Build MyWealth works with professionals who are not yet retired but who recognise that the transition from earning to drawing requires coordination across superannuation, tax, insurance, and estate structures. The question at this stage is not “when can I retire?” The question is “have I positioned every structure to work as efficiently as possible before I stop working?”
This page covers the three core pre-retirement strategies for high-income professionals: transition to retirement (TTR), downsizing contributions, and pre-retirement super maximisation. It does not cover post-retirement drawdown, pension phase income streams, or aged care planning. Those are separate conversations that follow once a retirement date is confirmed.
Transition to Retirement: Not What It Was, Still Worth Understanding
Transition to retirement strategies changed materially after 1 July 2017 when the government removed the tax exemption on earnings supporting TTR income streams. Before that date, TTR pensions were a straightforward arbitrage: move super into pension phase, pay zero tax on investment earnings, salary sacrifice pre-tax income back in, and pocket the tax differential. That arbitrage is closed. TTR income streams in the pre-retirement phase are now taxed at up to 15% on earnings, the same rate as accumulation phase.
The strategy still works for specific client profiles, but the threshold is higher. A TTR strategy is generally worth modelling for professionals who are aged 60 or older, are still working (full time or part time), have a marginal tax rate above 30%, and have sufficient superannuation balance to generate meaningful income stream payments within the legislated 4% to 10% annual payment range.

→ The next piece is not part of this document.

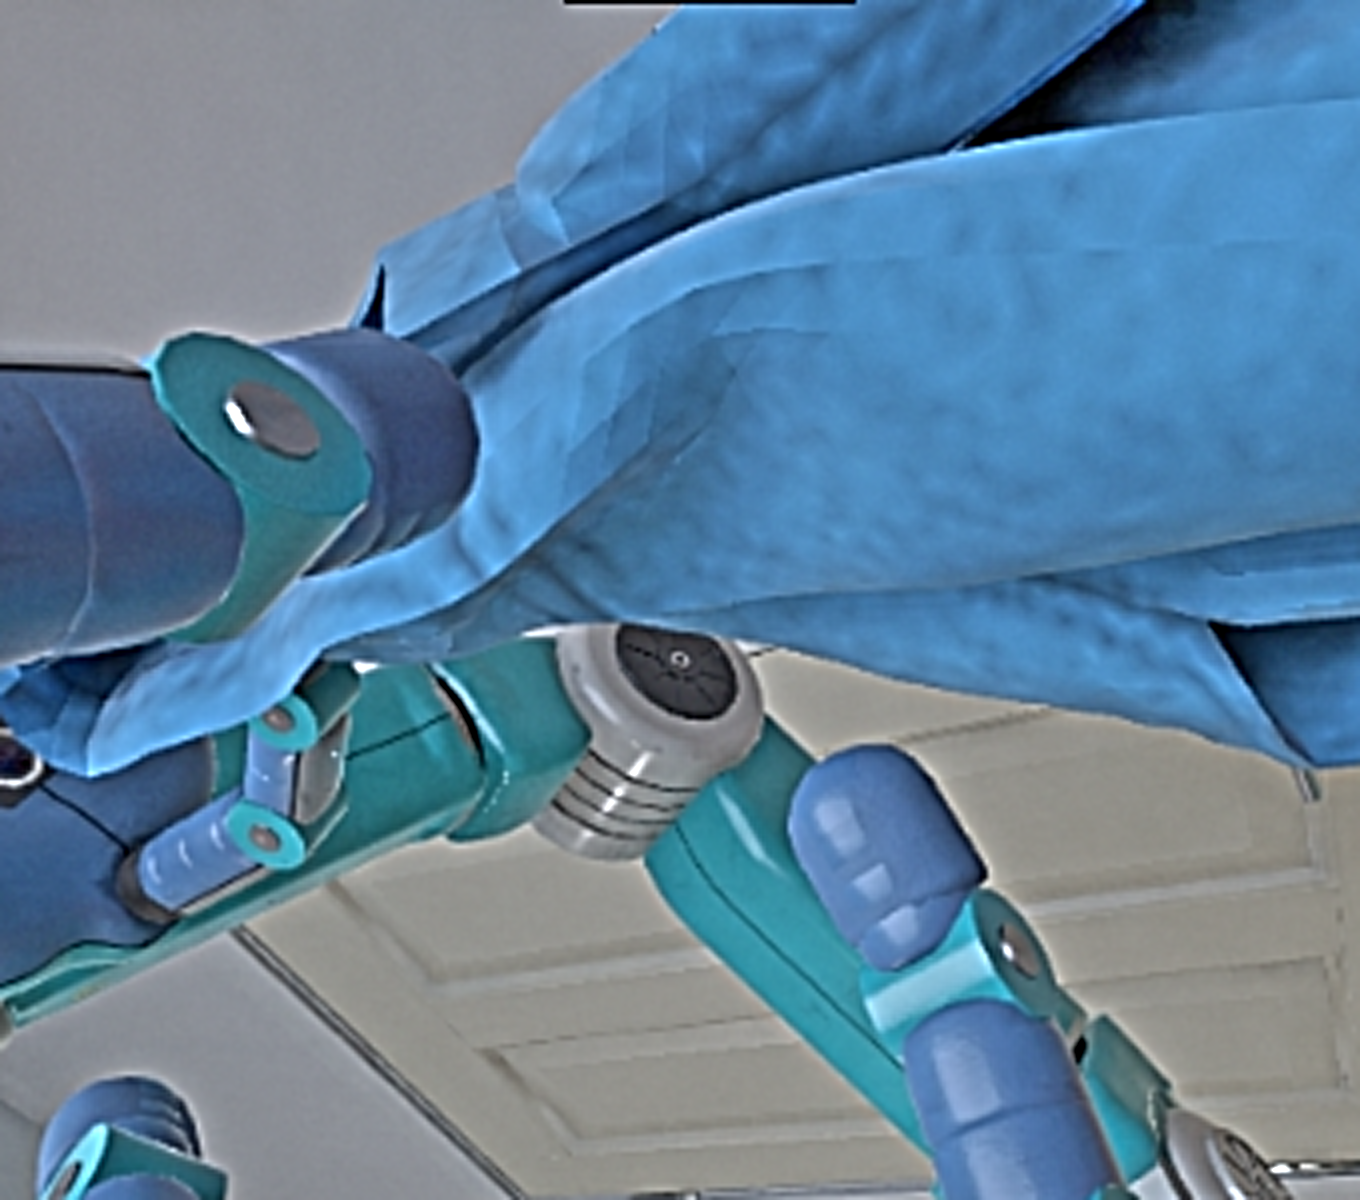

The mechanics: you open a TTR income stream using a portion of your super (minimum balance requirements apply, typically $10,000 to $30,000 depending on the fund). You continue working and receiving employer SG contributions into your accumulation account. The TTR income stream pays you between 4% and 10% of the account balance per year. If you are 60 or older, those payments are tax-free income to you personally. Meanwhile, you salary sacrifice an equivalent amount back into super, which is taxed at 15% (or 30% if Division 293 applies). The net effect is a tax saving equal to the difference between your marginal rate and the contributions tax rate, multiplied by the amount cycled through the strategy.
Illustrative scenario: A senior architect aged 62, earning $320,000, transfers $400,000 from accumulation into a TTR income stream. She draws the maximum 10% ($40,000) as tax-free income. She salary sacrifices $40,000 of her pre-tax salary into her accumulation account. Her take-home pay stays the same. The salary sacrifice is taxed at 15% ($6,000) instead of her marginal rate of 47% ($18,800). The annual tax saving is approximately $12,800 before Division 293 considerations. Over five years to retirement, this compounds to over $64,000 in additional super, even before investment returns on the recycled amounts. This is a general illustration only and does not represent an actual client outcome.
When TTR Does Not Work
A TTR strategy does not work if your marginal tax rate is close to 15%, if your super balance is too low to generate meaningful TTR payments, if you are under 60 (TTR payments are taxable), or if the compliance and administration costs of running the strategy exceed the tax benefit. For professionals earning below $120,000 or with super balances below $200,000, the numbers rarely justify the complexity.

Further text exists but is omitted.